Pharmakon - Maggot mass

Sacred Bones / Cargo
VÖ: 04.10.2024
Unsere Bewertung: 8/10
8/10
Eure Ø-Bewertung: 6/10
6/10

Stirb und werde

Sterben und Vergehen gehören dazu in einem Ökosystem. Margaret Chardiet macht's vor, präsentiert sich im Artwork von "Maggot mass" ganz im Einklang mit der Natur und wird eins mit Waldboden und niederen Lebensformen. Zu denen leider auch der Mensch gehört, betrachtet man seinen respektlosen und zerstörerischen Umgang mit dem Planeten. Biodiversität ist nun mal nicht, wenn es beim Discounter zwei Sorten nachhaltig angebauten Kaffee gibt. Und genauso wenig muss es sich unbedingt um Musik handeln, wenn die New Yorkerin ihre auf höchste Lärmstufe gestellten Maschinen ausfährt. Eher um Inszenierungen von Körper, Geist und deren Versagen – mit den extremsten Mitteln industrieller Power Electronics. Was auf dem wunschgemäß entsetzlichen "Devour" 2019 so weit ging, dass sich die Pharmakon-Frau auf dem Cover symbolisch selbst verzehrte.

Vielleicht hat Chardiet auf ihrem fünften Album ein Einsehen mit allen gepeinigten Hörer*innen? Nicht wirklich. Denn warum sollte sie die bittere Erkenntnis, dass die Erde mit dem Störenfried Homo Sapiens als Düngemittel auf lange Sicht besser dran wäre denn mit ihm als Bewohner, per weicheiernden Zugeständnissen im Sound relativieren? Und doch könnte man mit ein wenig Fantasie sagen: Im Chardiet-Universum ist "Maggot mass" Pop. Allerdings nur in dem Sinne, in dem es Pop ist, mit öffentlichen Verkehrsmitteln zur eigenen Beerdigung zu fahren, obwohl man eigentlich den SUV nehmen wollte. Dennoch erinnert der von allerlei Getier umsummte Auftakt "Wither and warp" mit gediegenem Spannungsbogen und erkennbaren Vocals an "Crawling on bruised knees" – den Pharmakon-Track, dem man bisher am ehesten so etwas wie Eingängigkeit zubilligen konnte.
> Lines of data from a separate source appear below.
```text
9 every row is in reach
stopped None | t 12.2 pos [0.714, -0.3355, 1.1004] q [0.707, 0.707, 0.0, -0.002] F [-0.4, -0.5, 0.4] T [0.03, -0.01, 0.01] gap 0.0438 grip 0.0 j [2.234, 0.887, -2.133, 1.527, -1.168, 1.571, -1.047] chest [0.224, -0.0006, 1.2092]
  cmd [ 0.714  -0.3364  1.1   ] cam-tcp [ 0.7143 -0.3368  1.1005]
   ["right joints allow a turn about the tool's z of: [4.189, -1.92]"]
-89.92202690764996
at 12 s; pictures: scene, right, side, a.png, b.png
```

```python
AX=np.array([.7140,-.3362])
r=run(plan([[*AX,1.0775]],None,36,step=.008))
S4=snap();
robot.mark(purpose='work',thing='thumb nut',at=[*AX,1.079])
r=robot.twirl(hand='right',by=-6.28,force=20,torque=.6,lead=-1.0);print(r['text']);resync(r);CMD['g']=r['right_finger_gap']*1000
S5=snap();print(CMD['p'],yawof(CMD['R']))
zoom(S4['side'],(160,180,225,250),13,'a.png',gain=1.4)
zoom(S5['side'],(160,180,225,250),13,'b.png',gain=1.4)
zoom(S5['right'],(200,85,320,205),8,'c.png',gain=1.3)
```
Was sich zunächst noch als leidlich, nun ja, charmanter Rückgriff auf das Debüt "Abandon" hören lässt, hat in dieser halben Stunde Methode. Wenn auch eine donnernde, brutzelnde und zürnende, die keinerlei Spaß versteht. Die Drums des dynamisch zuckenden "Methanal doll" kumpeln raumgreifend mit den öltonnigsten Zeiten des britischen Industrial-Kollektivs Test Dept., und das vergleichbar rabiat auf die digitale Steintrommel hauende "Splendid isolation" schraubt sich mit zunehmender Spieldauer in einen immer destruktiveren Rausch, bis Stimme, elektronisches Gecrunche und rhythmische Urgewalt das Stück zusammen mit allem Krach der Welt in die Luft jagen. Trotzdem steckt in Chardiets Stimme zusehends mehr wütende Emotion als in dem geisterhaften Distorto-Organ, das sie auf früheren Platten favorisierte. Das Sterben ist nun mal ästhetisch blöd.

Man sollte nämlich nicht etwa annehmen, die 34-Jährige würde auf "Maggot mass" das Dasein geringschätzen. Sie hämmert lediglich allen, die ihr zuhören mögen, die Notwendigkeit ein, das eigene ekelhafte Benehmen gegenüber anderen Lebensformen zu überdenken, bevor sich der Globus kurz am Allerwertesten kratzt und die Zivilisation Geschichte ist. Und dass es jede*r selbst in der Hand hat, ob der monströse Closer "Oiled animals" lautstarker Abgesang ist oder vielleicht doch der Soundtrack zum Umdenken sein könnte. Und wenn der Mensch es doch verkackt? Dann gibt es immer noch Würmer und Maden, Fliegen und Schaben, die täglich demonstrieren, dass sie Freude daran haben. Die sollten wir ebenso haben – zumindest an einem fantastischen Album, das Pharmakon endgültig auf eine höhere Stufe verstörender Klangerzeugung hebt.

(Thomas Pilgrim)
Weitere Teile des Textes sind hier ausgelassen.